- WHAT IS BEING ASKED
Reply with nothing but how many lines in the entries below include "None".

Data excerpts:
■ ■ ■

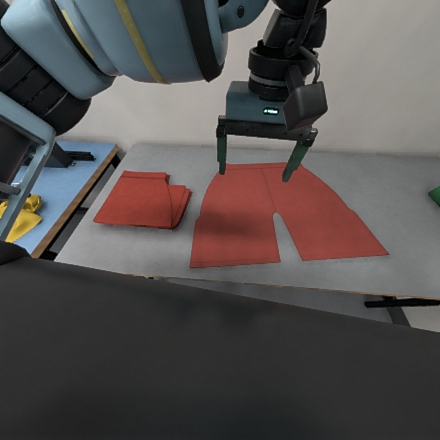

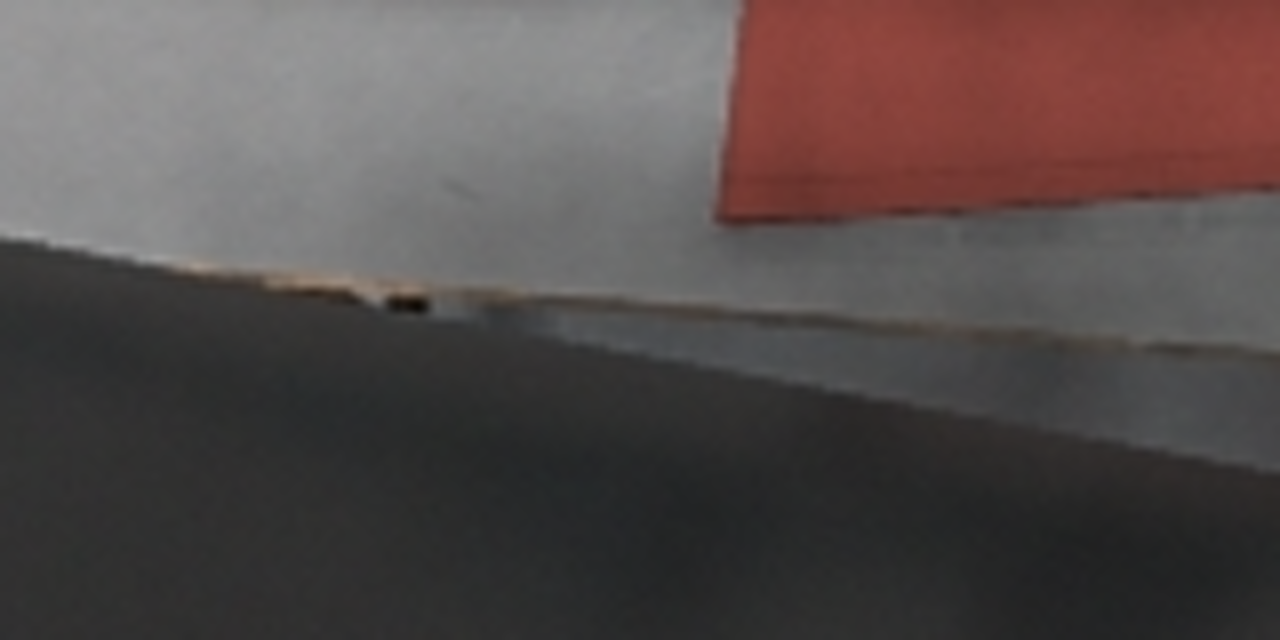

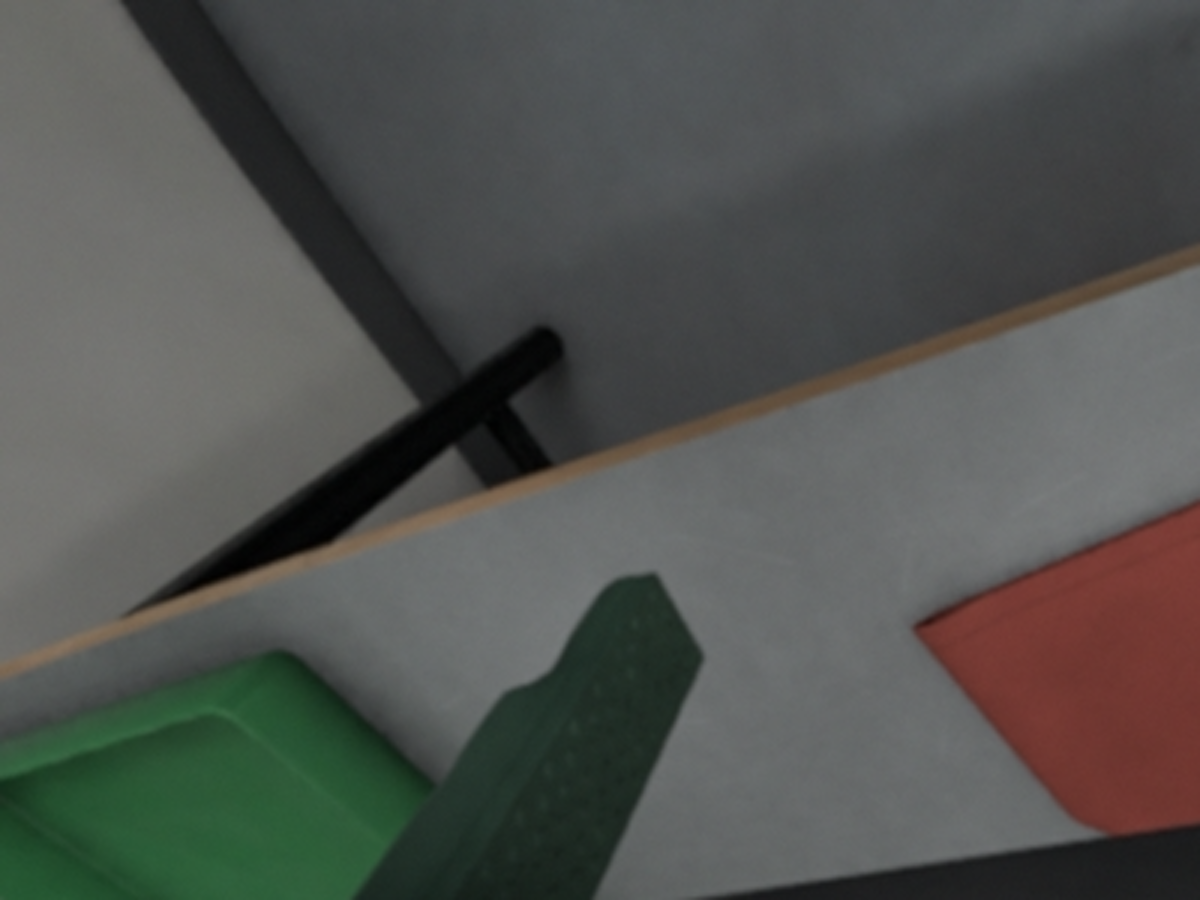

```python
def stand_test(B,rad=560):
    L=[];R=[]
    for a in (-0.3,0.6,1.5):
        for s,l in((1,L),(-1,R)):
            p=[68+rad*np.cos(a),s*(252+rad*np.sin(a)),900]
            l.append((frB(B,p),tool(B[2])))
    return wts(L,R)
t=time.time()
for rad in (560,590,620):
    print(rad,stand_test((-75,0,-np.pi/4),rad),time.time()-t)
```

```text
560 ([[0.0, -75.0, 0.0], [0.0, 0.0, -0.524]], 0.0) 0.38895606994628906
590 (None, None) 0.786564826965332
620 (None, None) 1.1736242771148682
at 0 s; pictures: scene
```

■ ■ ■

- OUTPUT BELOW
2